Por un Gobierno de emergencia nacional

Sánchez no sólo permitió desfiles feministas en toda España, como el que arroja distraído una cerilla sobre un estanque de gasolina, sino que jaleó la convocatoria con todos los medios a su alcance

 

/ULISES CULEBRO

 
Vista la irresponsabilidad con la que el Gobierno se ha conducido con la epidemia del coronavirus hasta que el lunes por la tarde le vio las orejas al lobo y entró en pánico al atisbar que tomaba las dimensiones de Italia, tras no escarmentar en cabeza ajena, nada tendría de extraño que, cuando la víspera de la manifestación feminista del domingo 8 de Marzo, notificaran al ministro de Sanidad lo que se venía encima, Salvador Illa adoptara la displicencia de aquel terrateniente que, al ser informado por su aperador del incendio desatado ese domingo en una posesión suya, le respondió en tercera persona: "¡Hay que ver el disgusto tan grande que se va a llevar el señor marqués cuando vuelva el lunes a casa!".
A tenor de lo sobrevenido tras el 8-M, ésa debió ser la reacción del titular de Sanidad -y del Gobierno en su conjunto con Pedro Sánchez al frente- tras la temeridad de autorizar y alentar desfiles feministas en toda España en pleno fragor de la pandemia. En efecto, no sólo los permitió, como el que arroja distraído una cerilla encendida sobre un estanque de gasolina, sino que jaleó la convocatoria con todos los medios a su alcance.

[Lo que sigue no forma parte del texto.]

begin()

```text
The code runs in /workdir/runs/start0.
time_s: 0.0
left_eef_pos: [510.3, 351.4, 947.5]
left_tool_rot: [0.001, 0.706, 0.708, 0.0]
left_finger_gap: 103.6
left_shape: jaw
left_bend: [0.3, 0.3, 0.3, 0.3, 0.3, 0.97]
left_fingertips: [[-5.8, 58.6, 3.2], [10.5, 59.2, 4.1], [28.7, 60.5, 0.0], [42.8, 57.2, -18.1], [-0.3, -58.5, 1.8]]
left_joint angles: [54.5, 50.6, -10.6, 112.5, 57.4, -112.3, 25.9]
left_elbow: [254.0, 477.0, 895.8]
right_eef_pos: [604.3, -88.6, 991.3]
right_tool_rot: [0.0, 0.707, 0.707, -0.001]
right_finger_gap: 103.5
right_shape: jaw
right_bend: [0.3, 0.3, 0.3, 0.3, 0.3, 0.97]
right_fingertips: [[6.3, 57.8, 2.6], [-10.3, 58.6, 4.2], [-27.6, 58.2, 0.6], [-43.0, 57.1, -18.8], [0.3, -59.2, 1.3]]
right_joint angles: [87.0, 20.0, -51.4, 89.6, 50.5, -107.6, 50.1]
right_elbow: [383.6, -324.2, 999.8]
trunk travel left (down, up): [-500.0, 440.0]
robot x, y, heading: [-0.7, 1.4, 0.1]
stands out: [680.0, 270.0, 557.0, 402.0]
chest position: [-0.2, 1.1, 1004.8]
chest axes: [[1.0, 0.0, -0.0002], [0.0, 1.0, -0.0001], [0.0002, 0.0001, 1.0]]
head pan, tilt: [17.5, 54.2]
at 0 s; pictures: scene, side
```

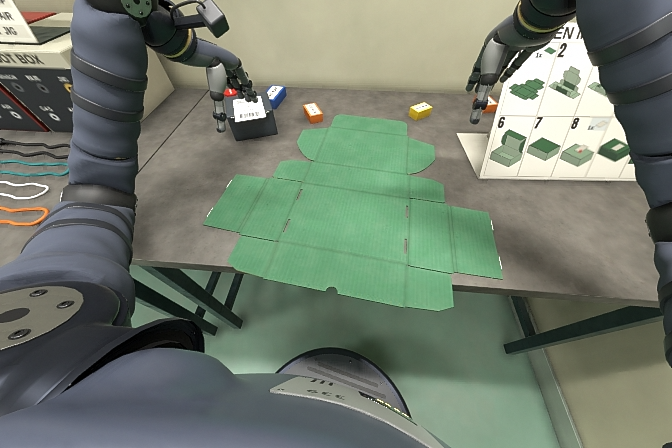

Es más, como en los años aciagos de la transmisión del sida que tantas muertes trajo y en los que se puso en boga la estrafalaria teoría de que todo era un complot del Vaticano para meter miedo en el cuerpo sobre las relaciones carnales entre personas del mismo sexo, el Gobierno hizo público desprecio y mofa de los avisos sobre la irresponsabilidad de auspiciar concentraciones que sólo podían empeorar la enfermedad. En su frivolidad, antepuso ganar la batalla abierta entre las dos facciones del Ejecutivo de cohabitación de PSOE y Podemos por abanderar el feminismo, a la salud ciudadana en fechas clave para atajar la plaga.

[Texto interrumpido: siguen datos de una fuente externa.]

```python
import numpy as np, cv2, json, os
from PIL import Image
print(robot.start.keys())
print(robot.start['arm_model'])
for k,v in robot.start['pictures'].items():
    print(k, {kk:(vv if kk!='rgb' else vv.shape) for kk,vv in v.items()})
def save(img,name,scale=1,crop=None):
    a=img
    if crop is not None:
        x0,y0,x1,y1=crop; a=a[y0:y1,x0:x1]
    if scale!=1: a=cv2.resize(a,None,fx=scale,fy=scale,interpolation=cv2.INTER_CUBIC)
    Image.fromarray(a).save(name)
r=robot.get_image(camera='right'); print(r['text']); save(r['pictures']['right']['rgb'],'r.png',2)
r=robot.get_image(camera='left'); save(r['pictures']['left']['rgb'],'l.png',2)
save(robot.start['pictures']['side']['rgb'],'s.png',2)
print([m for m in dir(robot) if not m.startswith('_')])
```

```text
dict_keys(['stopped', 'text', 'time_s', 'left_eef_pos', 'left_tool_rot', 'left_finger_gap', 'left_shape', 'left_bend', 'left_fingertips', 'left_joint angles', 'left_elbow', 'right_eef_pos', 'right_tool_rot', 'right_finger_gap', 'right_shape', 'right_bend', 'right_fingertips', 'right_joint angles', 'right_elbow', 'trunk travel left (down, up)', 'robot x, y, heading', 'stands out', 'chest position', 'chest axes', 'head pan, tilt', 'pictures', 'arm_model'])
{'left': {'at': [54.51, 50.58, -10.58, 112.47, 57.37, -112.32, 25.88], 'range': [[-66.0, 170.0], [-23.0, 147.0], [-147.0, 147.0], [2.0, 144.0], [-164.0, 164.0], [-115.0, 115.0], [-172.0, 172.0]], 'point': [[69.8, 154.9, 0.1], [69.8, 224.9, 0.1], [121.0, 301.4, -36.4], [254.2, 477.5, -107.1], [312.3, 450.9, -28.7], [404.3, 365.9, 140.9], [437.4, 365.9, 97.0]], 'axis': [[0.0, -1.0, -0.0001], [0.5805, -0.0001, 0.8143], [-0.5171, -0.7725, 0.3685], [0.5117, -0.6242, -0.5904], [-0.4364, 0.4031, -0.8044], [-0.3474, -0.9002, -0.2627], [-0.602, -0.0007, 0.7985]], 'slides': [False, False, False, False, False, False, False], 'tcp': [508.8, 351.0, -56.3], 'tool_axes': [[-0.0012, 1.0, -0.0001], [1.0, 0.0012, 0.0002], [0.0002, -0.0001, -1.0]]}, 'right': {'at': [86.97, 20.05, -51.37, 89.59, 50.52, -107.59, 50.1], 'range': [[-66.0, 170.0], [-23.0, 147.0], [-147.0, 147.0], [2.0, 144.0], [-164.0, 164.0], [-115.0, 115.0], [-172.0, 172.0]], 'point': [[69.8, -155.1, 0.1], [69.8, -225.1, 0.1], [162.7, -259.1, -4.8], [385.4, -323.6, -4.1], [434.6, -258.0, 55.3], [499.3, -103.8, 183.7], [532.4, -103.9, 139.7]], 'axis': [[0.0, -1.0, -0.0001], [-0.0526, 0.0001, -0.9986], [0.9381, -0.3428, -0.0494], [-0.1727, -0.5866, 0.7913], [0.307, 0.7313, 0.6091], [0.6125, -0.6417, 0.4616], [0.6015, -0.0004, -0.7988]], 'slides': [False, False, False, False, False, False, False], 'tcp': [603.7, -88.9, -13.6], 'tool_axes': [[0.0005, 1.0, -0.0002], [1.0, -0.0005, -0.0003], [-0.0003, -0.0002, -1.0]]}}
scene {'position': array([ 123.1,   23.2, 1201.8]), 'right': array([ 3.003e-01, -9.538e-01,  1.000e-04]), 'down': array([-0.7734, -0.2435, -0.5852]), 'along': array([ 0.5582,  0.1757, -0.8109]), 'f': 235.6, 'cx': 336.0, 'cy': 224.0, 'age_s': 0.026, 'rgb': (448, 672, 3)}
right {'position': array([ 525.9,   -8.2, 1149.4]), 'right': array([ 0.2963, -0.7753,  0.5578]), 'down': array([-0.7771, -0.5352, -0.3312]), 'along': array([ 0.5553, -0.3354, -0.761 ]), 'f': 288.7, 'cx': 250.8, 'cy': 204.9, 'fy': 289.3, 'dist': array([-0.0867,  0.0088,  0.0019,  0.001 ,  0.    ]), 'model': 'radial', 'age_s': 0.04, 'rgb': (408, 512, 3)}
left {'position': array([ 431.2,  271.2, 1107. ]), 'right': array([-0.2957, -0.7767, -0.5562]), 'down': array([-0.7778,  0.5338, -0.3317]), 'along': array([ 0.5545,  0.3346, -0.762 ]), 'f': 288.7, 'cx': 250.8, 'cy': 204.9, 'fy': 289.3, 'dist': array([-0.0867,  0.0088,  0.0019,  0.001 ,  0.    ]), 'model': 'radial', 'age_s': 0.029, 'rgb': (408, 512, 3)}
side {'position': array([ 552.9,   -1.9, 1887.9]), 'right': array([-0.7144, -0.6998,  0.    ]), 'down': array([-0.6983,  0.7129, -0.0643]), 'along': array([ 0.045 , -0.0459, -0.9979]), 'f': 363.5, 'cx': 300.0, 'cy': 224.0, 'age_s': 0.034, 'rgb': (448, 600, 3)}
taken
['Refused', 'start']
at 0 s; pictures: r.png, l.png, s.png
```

Con clara desatención de su deber primero, el portavoz de Sanidad, Fernando Simón, coordinador de Emergencias Sanitarias, incapaz de establecer un teléfono único para una España que sólo uniforma las licencias de caza por el lío de un ministro, no tuvo mejor ocurrencia, al ser inquirido sobre qué le diría a su hijo si quisiera acudir a la marcha, que aseverar que le dejaría que hiciera lo que le viniera en gana. Ante tal disparate, ¿qué podría colegir el ciudadano? Un portavoz, por perito que sea, no deja de deberse al Gobierno y adecua sus mensajes, no en función de su criterio, sino de la conveniencia de su ventrílocuo.
Por boca de Simón, desde luego, no hablaba primordialmente la Ciencia, pero su presencia permitía al Gobierno guarecerse bajo una falsa apariencia de asepsia, pues respondía a los dictados de un Gobierno que no quería arruinar una celebración emblemática para su causa. A la mañana siguiente, el ministro y su portavoz, en sendas citas, se mantuvieron en sus trece hasta que ese lunes por la tarde cayó por su propio peso el tinglado de la farsa al pasar sólo en Madrid de 8 fallecidos el domingo a los 17 muertos del lunes.

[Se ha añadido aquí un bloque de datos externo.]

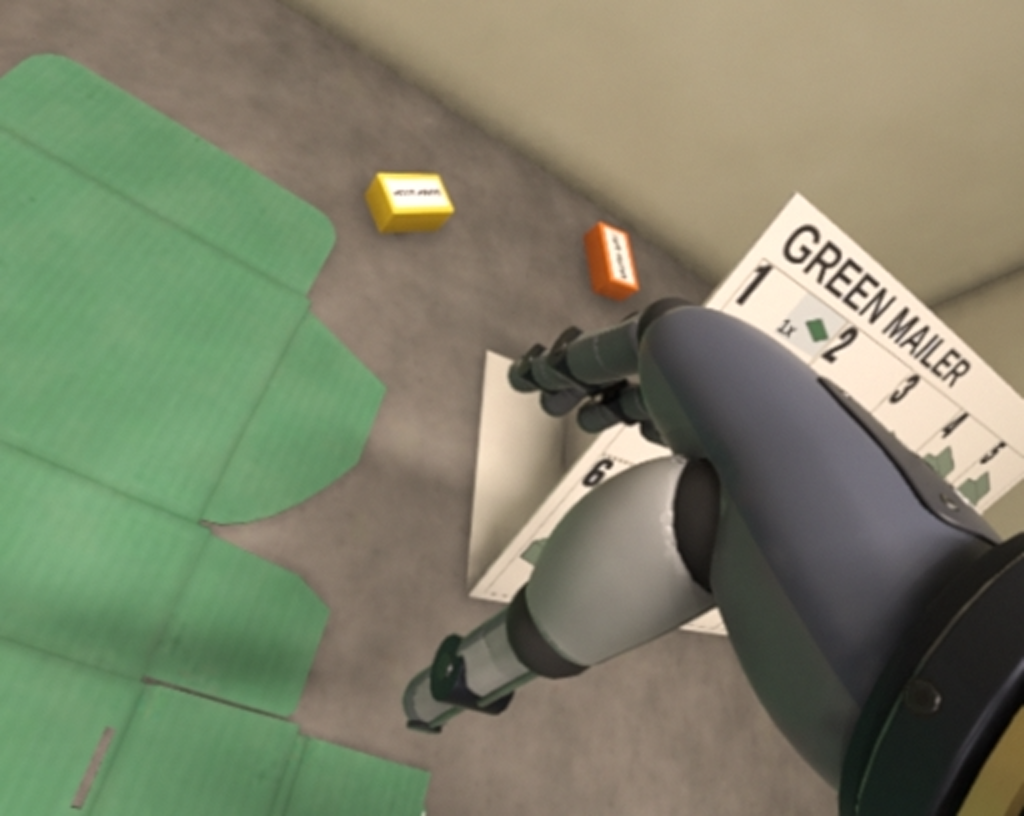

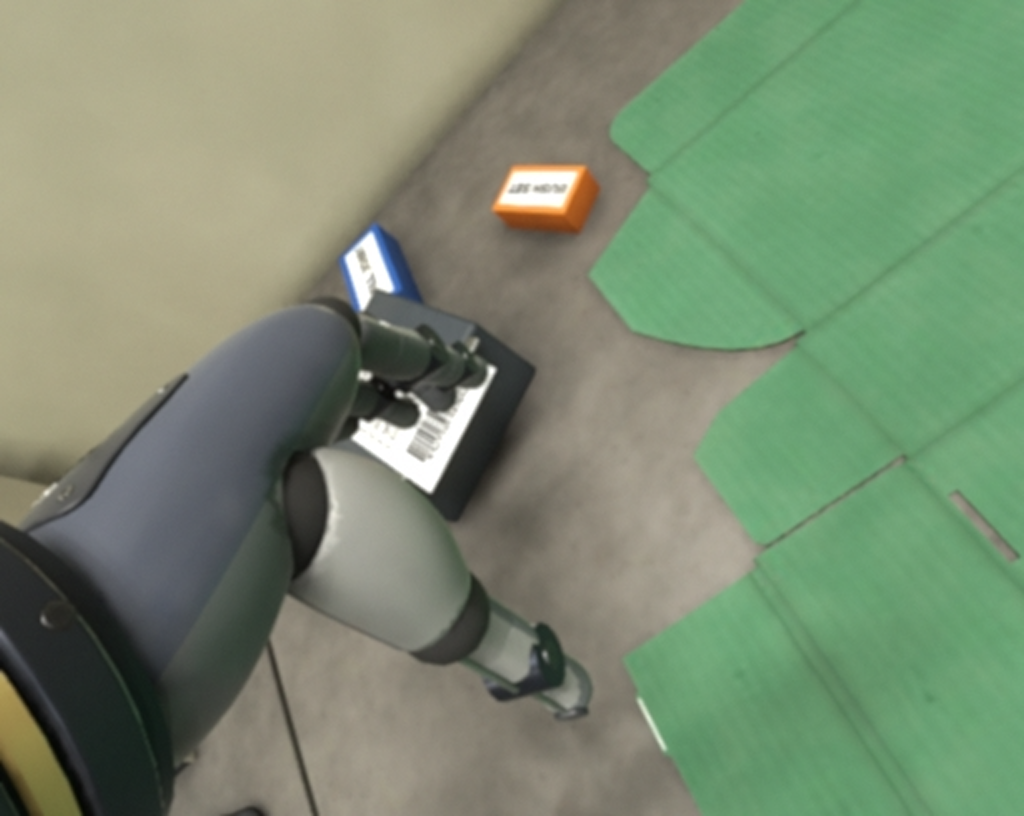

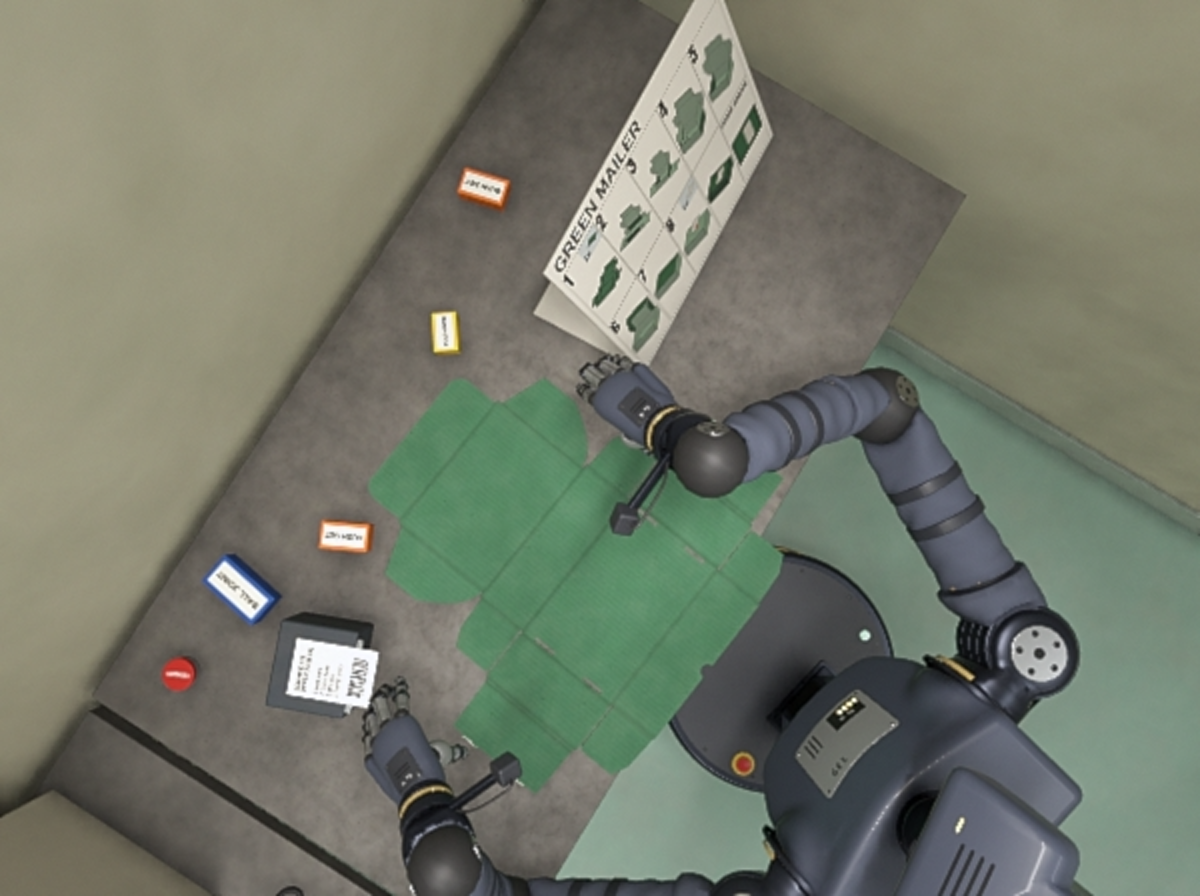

Cuando se tenía constancia desde la víspera del 8-M que el coronavirus avanzaba irremisible, se trataba, como desde el 31 de enero en que se registró el primer caso en Canarias, de templar gaitas y ganar tiempo hasta ese domingo tan letal a la postre. Lo evidenció la enfermedad, a modo de testigos de cargo, de dos ministras asistentes -la de Igualdad, Irene Montero, y de Política Territorial, Carolina Darias- , lo que forzó a poner al Gobierno en cuarentena.
Como subraya sobre la peste Bernard Rieux, el médico protagonista de la emblemática obra de ese título de Camus, en su cruzada por sofocar el cólera que se adueña en 1849 de la ciudad argelina de Omán, "no debemos obrar como si la mitad de la población no estuviese amenazada de muerte porque entonces lo estará". Así fue entonces y está siendo ahora, si bien, como se desprende de una obra tan actual, las plagas, aun siendo una constante histórica, cogen siempre desprevenida a la gente y ésta no termine de creérselo del todo pensando que lo que sucede no es real ni puede estar pasándole a ellos.
Camus refiere que, al igual que con las guerras, el ser humano suele decirse así mismo: "Esto no puede durar, es demasiado estúpido". Y, sin duda, que lo es, pero ello no empece para que se produzca. Empero, como con el contagio del coronavirus que perturba el presente, se hace a la idea que se trata de un mal sueño que ha de pasar, "pero no siempre pasa, y de mal sueño en mal sueño son los hombres los que pasan" por no haber adoptado las precauciones.
Pero, si China disfrazó la verdad todo lo que pudo, pero se aprestó a erradicar la enfermedad en un régimen comunista de súbditos, a los españoles -valga la expresión coloquial- se les engañó como a chinos por unas autoridades que dijeron que aquí sólo se registrarían algunos episodios de una enfermedad más leve que la gripe, que no había que limitar la llegada de viajeros de zonas de riesgo y que sus habitantes, alegres y confiados, podían echarse a la calle a festejar el 8-M.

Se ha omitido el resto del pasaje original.